To address the challenge of scarce clinical labels in modeling dynamic functional connectivity (dFC) from fMRI data, this paper proposes the Spatio-Temporal Joint Embedding Masked Autoencoder (ST-JEMA)—the first application of Joint Embedding Predictive Architecture (JEPA) to self-supervised learning of dynamic brain graphs. ST-JEMA abandons conventional pixel-level reconstruction, instead reconstructing high-order semantic representations of dynamic graphs via joint spatio-temporal embedding prediction.
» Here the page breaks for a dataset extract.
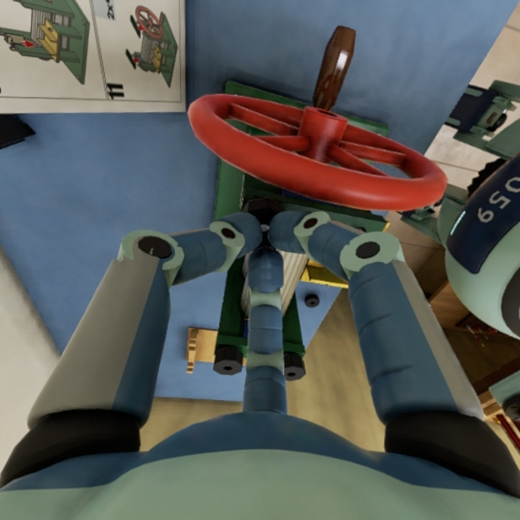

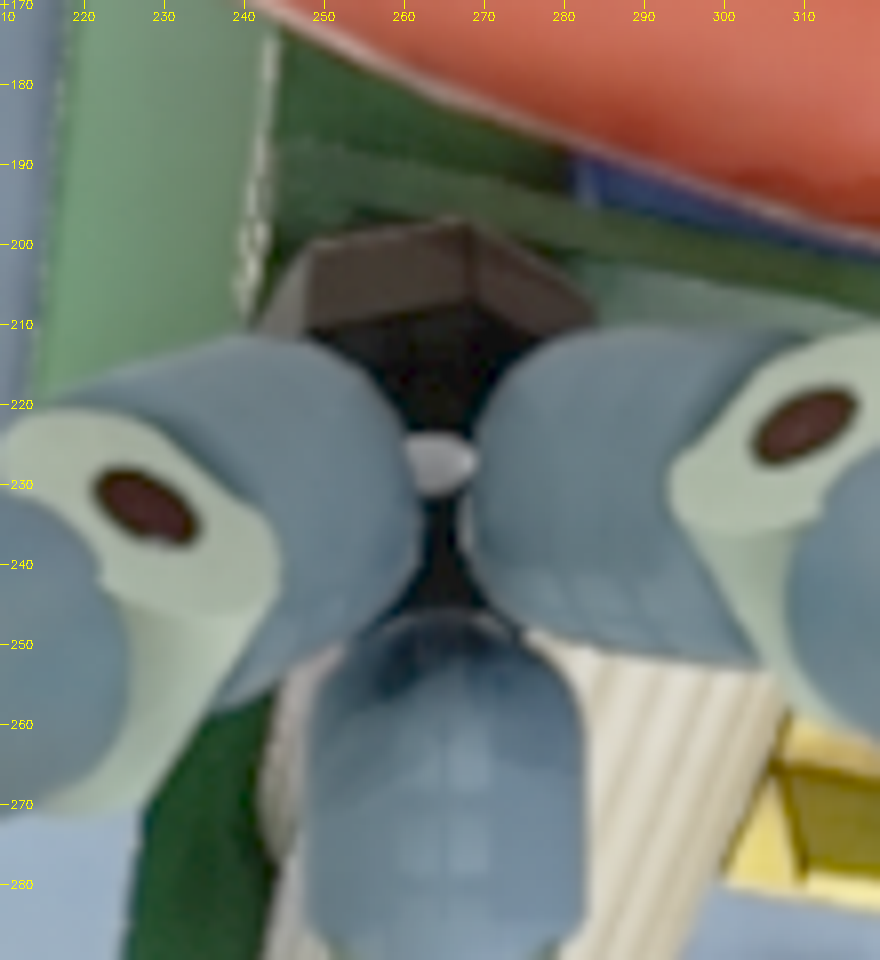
Integrating graph neural networks with masked autoencoding, ST-JEMA is pre-trained on the UK Biobank dataset and subsequently evaluated across eight independent fMRI cohorts. It achieves state-of-the-art diagnostic performance across diverse clinical tasks. Notably, it demonstrates robustness to temporal data loss and improves average classification accuracy for psychiatric disorders by 12.3% under few-shot settings, significantly enhancing generalizability and clinical applicability in low-resource scenarios.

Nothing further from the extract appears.